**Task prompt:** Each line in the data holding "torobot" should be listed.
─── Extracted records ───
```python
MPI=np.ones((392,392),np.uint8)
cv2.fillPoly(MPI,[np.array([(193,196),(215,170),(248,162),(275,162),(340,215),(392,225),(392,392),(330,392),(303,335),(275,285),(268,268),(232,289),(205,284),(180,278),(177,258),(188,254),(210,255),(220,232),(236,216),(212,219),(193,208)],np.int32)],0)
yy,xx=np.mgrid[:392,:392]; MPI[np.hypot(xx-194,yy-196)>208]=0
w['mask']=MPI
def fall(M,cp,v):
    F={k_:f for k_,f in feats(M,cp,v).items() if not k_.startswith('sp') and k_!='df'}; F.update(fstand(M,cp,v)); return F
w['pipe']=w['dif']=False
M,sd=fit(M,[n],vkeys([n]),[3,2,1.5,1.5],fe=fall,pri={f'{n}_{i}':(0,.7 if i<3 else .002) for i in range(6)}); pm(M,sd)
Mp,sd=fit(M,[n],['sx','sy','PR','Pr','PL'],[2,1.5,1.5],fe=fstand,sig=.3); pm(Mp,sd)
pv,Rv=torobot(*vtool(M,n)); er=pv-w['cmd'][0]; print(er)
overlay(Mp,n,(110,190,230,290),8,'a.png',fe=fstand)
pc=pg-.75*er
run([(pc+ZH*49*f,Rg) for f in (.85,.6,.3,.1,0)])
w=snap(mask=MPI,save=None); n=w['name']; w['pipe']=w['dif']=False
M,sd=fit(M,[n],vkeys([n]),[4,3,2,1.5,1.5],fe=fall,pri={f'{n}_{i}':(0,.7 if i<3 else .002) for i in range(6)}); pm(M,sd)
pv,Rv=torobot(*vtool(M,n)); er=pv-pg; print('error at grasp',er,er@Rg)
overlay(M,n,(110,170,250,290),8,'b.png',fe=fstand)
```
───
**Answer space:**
pv,Rv=torobot(*vtool(M,n)); er=pv-w['cmd'][0]; print(er)
pv,Rv=torobot(*vtool(M,n)); er=pv-pg; print('error at grasp',er,er@Rg)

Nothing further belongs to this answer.